PRINCETON — Finances, past and present, were on the agenda for the recent meeting of the Princeton Park Board.
At Monday’s meeting, Elaine Russell, executive director, gave an overview of the recent 44-page audit received by the park district.
The combining balance sheet of all funds for the fiscal year ending June 30, were balanced and healthy, Russell said. Those funds include the general, special revenue, debt service, enterprise and internal service funds, which includes the park district’s assets and liabilities.
The park district has three long-term liabilities/debts, Russell said. Those include three years remaining on the Peru Street property purchase; 11 years remaining on revenue bonds to complete the Zearing Park expansion project; and the park district’s annual working cash general obligation bonds.
The auditors found all information presented by the park district to be complete and accurate.
To get a look at the “bigger picture,” Russell also presented a financial snapshot history of the ending balances of the cash on hand fund since 2007, noting major projects, grants or bond actions taken in that particular year.
For instance, in 2007, the park district ended the fiscal year with an ending cash on hand balance of $424,182, which was after the $400,000 purchase of 40 acres adjacent to Zearing Park and the $164,240 purchase of the Thompson Street property on the north edge of Zearing Park. The 40-acre purchase was funded in part by an $303,500 state grant, Russell said.
In 2009, the park district had a ending cash on hand balance of $2.3 million, which included bond money of $1.8 million for the Zearing Park expansion project. The park district ended the 2013 fiscal year with a cash on hand balance of $965,760.
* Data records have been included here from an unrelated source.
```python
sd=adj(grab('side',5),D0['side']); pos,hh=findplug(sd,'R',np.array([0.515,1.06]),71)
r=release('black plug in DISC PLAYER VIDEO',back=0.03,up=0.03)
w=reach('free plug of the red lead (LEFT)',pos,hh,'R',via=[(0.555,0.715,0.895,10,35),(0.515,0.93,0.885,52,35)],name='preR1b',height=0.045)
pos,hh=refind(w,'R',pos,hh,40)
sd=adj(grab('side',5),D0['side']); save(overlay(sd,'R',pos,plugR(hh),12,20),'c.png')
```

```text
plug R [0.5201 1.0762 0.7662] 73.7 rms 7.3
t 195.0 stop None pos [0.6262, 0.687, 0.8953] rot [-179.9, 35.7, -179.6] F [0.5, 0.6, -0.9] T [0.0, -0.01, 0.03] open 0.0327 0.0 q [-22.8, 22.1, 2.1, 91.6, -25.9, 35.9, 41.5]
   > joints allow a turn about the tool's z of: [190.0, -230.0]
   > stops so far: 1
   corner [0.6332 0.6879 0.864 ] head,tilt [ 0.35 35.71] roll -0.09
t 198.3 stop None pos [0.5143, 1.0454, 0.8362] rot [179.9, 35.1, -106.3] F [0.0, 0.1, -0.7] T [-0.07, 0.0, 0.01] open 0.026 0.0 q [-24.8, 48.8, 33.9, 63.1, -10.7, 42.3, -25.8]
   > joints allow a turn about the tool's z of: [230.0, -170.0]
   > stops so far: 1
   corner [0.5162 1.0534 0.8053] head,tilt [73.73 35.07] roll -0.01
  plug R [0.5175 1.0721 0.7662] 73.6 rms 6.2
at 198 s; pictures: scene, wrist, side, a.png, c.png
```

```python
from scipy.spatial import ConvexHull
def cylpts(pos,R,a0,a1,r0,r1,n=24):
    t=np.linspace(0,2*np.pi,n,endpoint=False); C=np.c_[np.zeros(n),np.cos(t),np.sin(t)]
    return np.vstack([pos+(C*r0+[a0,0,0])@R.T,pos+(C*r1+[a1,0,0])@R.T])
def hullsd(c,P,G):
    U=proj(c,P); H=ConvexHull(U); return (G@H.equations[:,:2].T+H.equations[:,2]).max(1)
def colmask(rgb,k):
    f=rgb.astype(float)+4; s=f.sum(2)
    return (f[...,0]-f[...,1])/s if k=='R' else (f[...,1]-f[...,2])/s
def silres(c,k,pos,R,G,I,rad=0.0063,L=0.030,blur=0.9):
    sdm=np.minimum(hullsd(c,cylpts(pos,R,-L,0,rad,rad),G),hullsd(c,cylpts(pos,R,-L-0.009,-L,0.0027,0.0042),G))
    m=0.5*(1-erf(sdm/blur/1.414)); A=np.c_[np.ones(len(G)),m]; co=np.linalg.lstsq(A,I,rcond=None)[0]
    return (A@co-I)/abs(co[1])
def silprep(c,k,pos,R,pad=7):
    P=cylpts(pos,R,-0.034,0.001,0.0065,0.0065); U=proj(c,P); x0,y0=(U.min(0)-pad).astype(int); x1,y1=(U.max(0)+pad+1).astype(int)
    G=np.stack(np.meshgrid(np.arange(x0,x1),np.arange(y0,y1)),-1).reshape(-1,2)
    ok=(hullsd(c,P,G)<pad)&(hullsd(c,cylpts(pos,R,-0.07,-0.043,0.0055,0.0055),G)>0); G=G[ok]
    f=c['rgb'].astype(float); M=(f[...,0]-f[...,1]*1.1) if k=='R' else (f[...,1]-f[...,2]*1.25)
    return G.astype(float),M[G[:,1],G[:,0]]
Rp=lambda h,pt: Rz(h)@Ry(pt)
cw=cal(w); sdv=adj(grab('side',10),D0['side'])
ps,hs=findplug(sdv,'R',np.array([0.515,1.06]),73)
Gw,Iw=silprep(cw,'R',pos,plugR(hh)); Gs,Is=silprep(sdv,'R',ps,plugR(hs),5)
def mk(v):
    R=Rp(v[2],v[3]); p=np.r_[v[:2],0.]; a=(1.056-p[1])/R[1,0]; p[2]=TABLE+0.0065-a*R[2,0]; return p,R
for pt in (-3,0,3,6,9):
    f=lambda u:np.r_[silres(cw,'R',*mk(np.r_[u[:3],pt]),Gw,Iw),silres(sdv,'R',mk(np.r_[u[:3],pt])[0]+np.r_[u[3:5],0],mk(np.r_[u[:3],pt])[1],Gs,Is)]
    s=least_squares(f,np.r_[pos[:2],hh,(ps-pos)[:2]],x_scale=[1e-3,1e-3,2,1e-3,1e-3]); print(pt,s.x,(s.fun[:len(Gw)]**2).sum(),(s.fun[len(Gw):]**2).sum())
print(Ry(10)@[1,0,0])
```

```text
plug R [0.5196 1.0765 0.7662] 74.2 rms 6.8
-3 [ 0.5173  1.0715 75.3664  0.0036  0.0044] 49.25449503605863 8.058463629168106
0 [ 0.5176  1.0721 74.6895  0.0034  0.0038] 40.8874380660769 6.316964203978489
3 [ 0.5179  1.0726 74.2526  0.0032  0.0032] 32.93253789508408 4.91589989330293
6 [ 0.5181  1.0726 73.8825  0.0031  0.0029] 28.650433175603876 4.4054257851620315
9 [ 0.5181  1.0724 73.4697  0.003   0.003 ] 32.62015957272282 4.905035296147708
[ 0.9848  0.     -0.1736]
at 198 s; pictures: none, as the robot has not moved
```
On Tuesday, Russell said the history of “ending cash on hand” is important in the budget planning for each new year. The district is working on a new budget year while in the middle of the current year’s budget. If a budget is planned around the idea of successfully attaining year-end figures, then revenues and expenses must also be maintained, she said.
“Spending down can easily be seen by ending cash on hand and is a marker for making change,” Russell said.
Looking at the park district’s healthy financial condition, Russell said it has taken the dedication of the board and employees to understand the yearly budget in order for them to bring in the needed revenues and to stay within the limitations determined for expenses.
“The park district uses this question when spending money, ‘Is this a want or a need?’ If we need it, we try our best to put it in the budget. If it something we think we want, it is set on the back burner,” Russell said.